So today's announcement is very special in that regard.
We have Cloudflare Radar team with us and I'm going to introduce them one by one to you so that you could get to know people behind this great product and then we will deep dive into what exactly we are presenting.
this Friday.
David, let's start with you. When did you join Cloudflare and why and what are you currently doing?
I joined Cloudflare back in January 2022. Why did I join?
That's a long way in Cloudflare.
I'm running on four years, so it's been great though. I joined because it was a great opportunity to work with Radar, which had launched just before I joined.
For the last 17, I don't even know, I can't count, like 17 years, I've been working with various, you know, internet -related data sets, internet measurements and so on at various organizations, various companies.
So when the opportunity came about to join the Radar team and work with the great data, the great team that Radar and the Cloudflare has.

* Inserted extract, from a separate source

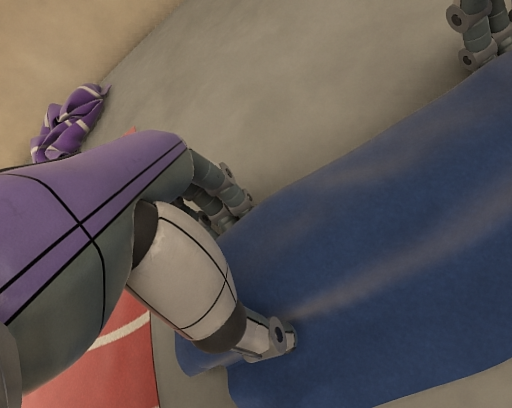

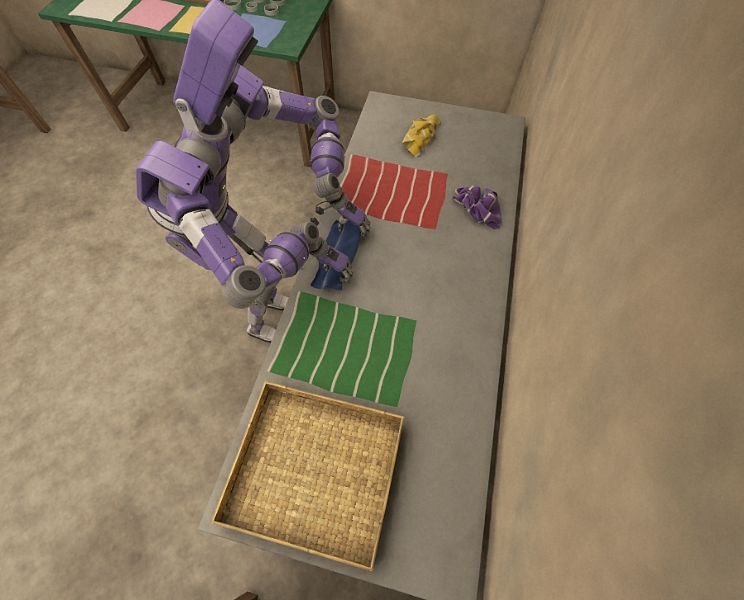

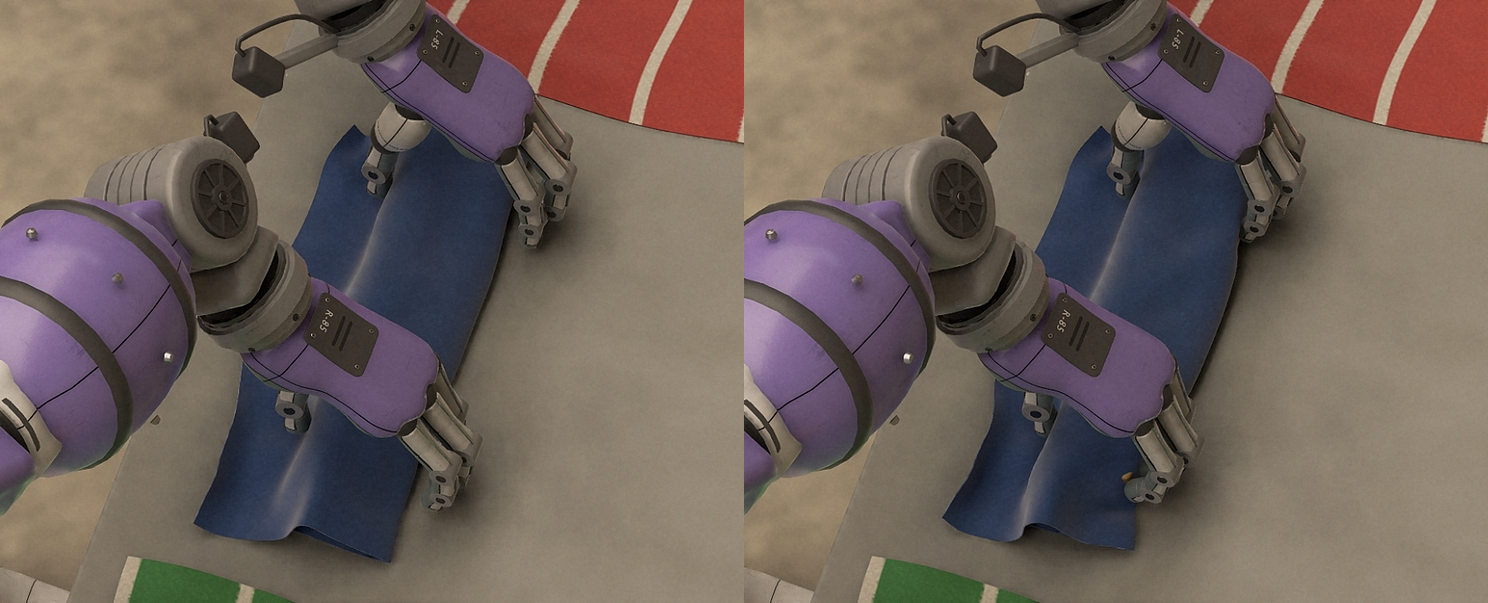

uh i obviously jumped at it uh my role is my title technically is head of data insight uh my role is at the moment um a product management or product managing radar amazing this is this is a dream job yeah it absolutely is i think it's it's it's just so cool to be able to you know when somebody has a question be able to be like yep we can just dig into that and you know ideally it's we can just dig into it on radar sometimes we need to dig into it behind the scenes but we're constantly of that behind the scenes data and bringing it forward amazing and since you've managed that you're product managing cloudflare as a fellow product manager i'm going to ask you a question first and then i'll ask the same question to everyone here because it's kind of foundational to what we do so why providing this level of internet visibility uh that we're doing with radar is so core to cloudflare's mission to help build a better internet why do we have radar in I think a lot of it goes back to the, you know, one of our core tenets, which is transparency.
So the company demonstrates that in a lot of different ways from, you know, the near immediate root cause analysis blog posts when we have an issue to weekly bureau meetings to, you know, everything like that.
I think the opportunity to give the community better insight into what's going on in the Internet, I think, is definitely.
um you know along the lines of just being as transparent as possible yeah and for whoever doesn't know your meeting is our kind of weekly all -time meeting um and uh this just again shows that it's not just something that we do for uh everyone on the planet like we are literally using radar every day ourselves to answer questions about the internet and it's just amazing that we're investing in like this because it improves daily life.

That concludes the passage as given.